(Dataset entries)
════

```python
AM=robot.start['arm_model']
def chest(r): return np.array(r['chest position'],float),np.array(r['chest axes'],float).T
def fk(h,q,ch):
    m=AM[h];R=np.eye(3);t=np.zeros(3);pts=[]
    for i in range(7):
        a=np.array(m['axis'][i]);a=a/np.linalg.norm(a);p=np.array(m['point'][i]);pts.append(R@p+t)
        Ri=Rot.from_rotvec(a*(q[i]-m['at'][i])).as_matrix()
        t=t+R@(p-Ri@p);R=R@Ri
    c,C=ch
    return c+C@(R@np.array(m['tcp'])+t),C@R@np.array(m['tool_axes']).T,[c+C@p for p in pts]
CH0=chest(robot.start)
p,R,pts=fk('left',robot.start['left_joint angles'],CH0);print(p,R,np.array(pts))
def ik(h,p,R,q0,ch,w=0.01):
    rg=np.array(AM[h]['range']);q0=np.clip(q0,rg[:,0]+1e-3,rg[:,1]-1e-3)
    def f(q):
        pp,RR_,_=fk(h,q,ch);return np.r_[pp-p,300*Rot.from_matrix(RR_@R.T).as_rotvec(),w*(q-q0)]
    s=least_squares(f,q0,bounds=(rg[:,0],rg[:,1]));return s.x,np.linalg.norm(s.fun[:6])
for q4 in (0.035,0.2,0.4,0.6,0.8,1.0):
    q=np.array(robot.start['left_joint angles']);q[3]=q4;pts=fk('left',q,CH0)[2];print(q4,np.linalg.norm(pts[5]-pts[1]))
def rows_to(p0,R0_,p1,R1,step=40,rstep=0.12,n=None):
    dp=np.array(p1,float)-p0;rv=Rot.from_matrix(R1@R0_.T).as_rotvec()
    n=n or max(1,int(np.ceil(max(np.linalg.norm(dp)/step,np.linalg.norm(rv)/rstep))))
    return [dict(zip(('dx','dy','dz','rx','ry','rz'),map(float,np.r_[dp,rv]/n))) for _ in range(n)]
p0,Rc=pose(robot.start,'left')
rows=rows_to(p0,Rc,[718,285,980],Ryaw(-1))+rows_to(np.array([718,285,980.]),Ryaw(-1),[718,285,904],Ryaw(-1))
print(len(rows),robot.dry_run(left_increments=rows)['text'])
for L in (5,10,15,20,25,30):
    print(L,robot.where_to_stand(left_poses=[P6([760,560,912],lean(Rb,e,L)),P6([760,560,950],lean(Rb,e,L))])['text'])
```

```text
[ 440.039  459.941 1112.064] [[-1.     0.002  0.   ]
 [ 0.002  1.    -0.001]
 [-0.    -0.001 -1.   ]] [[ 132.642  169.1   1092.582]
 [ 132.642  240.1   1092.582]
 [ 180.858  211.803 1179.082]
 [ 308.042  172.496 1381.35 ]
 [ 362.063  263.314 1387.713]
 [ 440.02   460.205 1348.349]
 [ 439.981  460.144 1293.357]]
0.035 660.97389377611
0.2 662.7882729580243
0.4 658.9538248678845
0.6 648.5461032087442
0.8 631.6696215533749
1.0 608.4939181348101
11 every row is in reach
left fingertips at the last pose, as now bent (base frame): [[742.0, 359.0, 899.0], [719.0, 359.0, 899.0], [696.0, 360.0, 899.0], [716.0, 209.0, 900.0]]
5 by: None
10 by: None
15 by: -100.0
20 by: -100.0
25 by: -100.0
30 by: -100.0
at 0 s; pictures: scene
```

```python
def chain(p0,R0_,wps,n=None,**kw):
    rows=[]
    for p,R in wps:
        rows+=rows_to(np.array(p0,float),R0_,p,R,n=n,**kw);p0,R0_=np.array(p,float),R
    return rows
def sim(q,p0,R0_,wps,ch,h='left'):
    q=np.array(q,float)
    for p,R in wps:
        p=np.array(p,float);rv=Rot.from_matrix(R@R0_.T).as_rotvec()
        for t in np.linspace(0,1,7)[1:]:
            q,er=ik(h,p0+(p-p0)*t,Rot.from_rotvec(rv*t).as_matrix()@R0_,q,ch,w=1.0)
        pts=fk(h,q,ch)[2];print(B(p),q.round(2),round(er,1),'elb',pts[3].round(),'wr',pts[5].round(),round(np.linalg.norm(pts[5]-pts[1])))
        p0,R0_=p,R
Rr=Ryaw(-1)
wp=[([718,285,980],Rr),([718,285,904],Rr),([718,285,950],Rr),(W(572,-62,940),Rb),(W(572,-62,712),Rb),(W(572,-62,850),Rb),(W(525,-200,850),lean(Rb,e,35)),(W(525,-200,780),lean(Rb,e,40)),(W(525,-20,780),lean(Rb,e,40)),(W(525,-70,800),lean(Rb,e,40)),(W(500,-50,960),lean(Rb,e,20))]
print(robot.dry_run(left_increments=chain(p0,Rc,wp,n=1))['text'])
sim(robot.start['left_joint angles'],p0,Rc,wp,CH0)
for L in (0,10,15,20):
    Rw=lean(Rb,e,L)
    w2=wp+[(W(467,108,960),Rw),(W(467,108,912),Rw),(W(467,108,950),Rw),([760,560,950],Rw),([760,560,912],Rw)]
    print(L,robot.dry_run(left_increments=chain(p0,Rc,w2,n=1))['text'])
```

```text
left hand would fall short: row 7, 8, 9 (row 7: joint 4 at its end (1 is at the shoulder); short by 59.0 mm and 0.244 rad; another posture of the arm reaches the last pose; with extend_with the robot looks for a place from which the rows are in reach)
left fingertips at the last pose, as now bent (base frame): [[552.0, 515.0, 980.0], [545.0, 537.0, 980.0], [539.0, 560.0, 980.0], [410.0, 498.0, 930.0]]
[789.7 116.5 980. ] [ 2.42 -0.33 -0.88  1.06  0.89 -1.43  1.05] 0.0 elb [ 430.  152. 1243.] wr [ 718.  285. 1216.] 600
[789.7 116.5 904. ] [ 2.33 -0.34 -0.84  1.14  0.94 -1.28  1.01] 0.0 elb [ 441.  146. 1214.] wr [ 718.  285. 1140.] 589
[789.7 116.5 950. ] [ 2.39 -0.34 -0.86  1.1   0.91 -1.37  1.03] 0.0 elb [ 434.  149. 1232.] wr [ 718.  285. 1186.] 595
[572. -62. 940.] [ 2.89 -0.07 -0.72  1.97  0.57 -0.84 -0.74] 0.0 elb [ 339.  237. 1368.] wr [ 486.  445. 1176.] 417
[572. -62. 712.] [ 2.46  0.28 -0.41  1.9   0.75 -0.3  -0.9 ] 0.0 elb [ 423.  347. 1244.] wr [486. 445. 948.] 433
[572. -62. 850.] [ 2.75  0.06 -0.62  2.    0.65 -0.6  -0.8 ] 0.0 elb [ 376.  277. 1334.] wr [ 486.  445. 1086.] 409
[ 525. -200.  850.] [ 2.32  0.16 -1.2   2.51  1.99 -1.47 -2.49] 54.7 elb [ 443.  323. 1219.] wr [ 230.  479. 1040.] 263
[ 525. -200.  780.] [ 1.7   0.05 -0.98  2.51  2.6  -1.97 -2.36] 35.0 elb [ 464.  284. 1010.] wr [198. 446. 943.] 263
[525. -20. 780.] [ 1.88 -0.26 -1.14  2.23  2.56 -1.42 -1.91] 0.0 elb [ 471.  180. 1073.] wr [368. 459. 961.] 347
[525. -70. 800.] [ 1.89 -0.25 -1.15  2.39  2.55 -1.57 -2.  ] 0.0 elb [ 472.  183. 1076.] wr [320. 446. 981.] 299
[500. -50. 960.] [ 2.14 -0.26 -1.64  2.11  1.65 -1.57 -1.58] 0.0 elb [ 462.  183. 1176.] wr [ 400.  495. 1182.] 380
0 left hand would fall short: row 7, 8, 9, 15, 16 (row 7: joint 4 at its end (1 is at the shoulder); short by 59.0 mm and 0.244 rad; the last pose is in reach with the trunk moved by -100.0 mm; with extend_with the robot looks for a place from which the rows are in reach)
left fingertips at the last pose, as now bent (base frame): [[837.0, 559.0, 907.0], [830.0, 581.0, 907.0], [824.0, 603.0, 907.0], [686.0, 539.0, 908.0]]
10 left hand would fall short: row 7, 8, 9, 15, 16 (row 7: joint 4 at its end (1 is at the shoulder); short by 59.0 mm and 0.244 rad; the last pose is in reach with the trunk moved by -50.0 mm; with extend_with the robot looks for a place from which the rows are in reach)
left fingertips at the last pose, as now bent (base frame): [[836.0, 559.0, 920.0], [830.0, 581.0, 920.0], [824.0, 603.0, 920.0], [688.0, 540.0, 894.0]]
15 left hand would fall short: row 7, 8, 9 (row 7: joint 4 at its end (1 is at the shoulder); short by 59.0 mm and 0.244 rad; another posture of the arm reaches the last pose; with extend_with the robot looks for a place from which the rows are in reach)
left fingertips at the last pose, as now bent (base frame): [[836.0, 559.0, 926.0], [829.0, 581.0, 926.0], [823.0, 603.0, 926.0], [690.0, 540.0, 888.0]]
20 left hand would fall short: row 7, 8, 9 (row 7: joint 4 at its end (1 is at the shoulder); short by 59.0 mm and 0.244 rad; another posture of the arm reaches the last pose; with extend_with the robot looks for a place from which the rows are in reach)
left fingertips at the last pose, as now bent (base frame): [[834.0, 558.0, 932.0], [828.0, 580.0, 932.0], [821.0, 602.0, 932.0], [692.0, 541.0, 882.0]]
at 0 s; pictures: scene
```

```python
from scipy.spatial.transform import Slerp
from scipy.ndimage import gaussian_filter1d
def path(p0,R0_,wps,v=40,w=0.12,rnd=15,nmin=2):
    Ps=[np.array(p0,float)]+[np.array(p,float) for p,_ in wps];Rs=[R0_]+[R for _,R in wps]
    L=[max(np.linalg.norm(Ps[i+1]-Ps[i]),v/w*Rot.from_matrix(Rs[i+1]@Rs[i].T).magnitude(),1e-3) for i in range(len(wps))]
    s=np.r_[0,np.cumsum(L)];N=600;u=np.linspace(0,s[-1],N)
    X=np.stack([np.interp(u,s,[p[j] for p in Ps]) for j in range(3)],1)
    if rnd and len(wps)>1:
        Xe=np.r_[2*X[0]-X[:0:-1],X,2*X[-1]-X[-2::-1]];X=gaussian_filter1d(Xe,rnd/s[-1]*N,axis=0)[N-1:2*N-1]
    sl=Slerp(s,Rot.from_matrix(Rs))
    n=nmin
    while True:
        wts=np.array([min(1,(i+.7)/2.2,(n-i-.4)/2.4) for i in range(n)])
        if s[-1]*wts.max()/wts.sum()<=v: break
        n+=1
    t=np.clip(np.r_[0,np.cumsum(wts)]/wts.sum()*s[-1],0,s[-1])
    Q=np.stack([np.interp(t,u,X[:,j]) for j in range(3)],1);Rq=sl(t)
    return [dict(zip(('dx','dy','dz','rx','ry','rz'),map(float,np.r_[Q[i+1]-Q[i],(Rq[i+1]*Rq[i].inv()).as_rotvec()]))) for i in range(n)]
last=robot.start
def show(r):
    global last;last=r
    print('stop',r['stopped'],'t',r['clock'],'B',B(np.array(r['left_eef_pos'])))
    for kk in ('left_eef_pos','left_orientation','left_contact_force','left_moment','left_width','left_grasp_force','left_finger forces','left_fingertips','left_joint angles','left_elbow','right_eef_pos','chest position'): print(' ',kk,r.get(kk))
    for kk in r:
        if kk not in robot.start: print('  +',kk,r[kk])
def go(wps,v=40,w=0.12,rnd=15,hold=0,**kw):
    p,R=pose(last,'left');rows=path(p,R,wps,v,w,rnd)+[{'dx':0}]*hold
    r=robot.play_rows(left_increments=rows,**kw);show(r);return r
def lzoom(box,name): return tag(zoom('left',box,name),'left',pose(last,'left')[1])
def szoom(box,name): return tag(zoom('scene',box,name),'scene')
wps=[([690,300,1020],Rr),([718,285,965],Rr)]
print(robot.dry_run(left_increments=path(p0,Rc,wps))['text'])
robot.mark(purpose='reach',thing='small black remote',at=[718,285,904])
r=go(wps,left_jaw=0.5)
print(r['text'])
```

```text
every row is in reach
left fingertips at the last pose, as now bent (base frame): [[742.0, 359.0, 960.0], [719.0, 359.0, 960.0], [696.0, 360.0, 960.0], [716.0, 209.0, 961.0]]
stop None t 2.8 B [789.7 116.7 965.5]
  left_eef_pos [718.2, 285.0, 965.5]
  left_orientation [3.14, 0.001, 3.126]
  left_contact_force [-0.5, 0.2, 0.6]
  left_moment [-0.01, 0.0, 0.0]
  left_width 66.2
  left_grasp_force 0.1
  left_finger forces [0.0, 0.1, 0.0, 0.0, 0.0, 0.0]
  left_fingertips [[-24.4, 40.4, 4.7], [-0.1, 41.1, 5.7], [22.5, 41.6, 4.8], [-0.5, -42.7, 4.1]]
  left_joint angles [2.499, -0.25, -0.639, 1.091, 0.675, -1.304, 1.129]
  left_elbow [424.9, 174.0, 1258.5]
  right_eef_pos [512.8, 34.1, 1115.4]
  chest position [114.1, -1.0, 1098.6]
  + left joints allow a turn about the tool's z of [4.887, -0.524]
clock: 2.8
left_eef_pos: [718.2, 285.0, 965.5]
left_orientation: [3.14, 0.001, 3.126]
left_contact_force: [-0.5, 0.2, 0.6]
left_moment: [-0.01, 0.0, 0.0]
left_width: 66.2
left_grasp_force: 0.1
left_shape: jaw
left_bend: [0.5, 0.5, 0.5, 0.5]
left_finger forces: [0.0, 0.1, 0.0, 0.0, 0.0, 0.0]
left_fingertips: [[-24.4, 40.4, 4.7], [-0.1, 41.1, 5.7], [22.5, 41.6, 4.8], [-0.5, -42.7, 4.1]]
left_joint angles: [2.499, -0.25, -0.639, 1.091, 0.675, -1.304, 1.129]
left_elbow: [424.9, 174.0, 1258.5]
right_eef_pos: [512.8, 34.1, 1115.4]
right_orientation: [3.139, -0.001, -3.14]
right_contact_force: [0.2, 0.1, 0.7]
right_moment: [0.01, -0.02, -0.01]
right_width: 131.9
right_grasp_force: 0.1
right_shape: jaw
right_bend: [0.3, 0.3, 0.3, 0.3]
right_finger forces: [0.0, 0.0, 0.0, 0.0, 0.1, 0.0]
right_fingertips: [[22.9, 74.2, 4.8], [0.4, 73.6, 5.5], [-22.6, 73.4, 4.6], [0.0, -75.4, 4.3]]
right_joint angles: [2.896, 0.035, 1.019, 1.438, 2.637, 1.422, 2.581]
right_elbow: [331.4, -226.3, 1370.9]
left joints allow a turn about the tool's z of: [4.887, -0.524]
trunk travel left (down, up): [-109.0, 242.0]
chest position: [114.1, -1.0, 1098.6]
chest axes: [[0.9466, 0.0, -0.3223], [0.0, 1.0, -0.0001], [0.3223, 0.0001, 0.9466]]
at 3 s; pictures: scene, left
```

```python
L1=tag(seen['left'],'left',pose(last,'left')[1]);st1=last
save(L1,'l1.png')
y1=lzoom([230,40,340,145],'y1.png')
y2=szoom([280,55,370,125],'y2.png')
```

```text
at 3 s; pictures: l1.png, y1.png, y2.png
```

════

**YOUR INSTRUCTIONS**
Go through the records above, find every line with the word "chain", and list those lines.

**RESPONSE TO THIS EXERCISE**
def chain(p0,R0_,wps,n=None,**kw):
print(robot.dry_run(left_increments=chain(p0,Rc,wp,n=1))['text'])
    print(L,robot.dry_run(left_increments=chain(p0,Rc,w2,n=1))['text'])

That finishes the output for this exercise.